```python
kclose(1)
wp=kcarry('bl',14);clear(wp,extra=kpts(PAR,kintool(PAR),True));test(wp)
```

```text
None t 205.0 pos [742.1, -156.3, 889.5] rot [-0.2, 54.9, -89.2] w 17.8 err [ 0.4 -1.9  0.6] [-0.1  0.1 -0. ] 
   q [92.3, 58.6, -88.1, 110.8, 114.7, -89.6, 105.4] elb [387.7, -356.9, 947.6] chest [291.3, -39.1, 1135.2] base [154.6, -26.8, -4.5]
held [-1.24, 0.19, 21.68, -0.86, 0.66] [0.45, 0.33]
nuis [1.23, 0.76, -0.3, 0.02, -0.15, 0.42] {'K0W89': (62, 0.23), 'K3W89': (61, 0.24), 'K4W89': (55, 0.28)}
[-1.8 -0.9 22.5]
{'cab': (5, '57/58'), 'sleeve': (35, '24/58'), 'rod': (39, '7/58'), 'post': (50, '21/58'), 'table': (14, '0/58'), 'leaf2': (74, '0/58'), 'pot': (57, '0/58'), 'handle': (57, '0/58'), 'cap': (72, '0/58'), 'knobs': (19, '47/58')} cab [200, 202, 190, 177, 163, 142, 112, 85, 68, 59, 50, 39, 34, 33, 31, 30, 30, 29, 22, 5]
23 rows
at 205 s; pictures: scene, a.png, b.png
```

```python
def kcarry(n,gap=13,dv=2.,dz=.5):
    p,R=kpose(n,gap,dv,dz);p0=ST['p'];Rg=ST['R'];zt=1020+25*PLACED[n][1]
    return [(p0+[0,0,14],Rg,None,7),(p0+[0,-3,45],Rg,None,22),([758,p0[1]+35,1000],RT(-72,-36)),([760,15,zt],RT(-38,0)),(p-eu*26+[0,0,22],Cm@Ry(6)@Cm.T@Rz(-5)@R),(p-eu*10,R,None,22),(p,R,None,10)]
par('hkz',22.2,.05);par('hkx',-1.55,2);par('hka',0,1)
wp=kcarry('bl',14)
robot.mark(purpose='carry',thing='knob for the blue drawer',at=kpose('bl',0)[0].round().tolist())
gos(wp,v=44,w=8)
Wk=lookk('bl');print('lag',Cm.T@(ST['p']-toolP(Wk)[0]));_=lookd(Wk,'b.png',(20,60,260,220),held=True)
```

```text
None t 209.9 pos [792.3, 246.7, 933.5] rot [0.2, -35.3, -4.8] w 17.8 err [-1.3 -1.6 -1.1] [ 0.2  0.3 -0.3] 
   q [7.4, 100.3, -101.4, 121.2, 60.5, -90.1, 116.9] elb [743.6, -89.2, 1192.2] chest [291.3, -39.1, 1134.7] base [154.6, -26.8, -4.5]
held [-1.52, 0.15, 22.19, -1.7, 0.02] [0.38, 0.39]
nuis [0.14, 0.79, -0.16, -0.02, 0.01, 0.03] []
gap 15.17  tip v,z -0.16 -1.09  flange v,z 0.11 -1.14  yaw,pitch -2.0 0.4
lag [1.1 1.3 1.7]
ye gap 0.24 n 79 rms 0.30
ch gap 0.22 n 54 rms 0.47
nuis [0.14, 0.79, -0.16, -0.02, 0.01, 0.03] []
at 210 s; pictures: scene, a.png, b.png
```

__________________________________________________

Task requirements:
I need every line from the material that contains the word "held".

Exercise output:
held [-1.24, 0.19, 21.68, -0.86, 0.66] [0.45, 0.33]
Wk=lookk('bl');print('lag',Cm.T@(ST['p']-toolP(Wk)[0]));_=lookd(Wk,'b.png',(20,60,260,220),held=True)
held [-1.52, 0.15, 22.19, -1.7, 0.02] [0.38, 0.39]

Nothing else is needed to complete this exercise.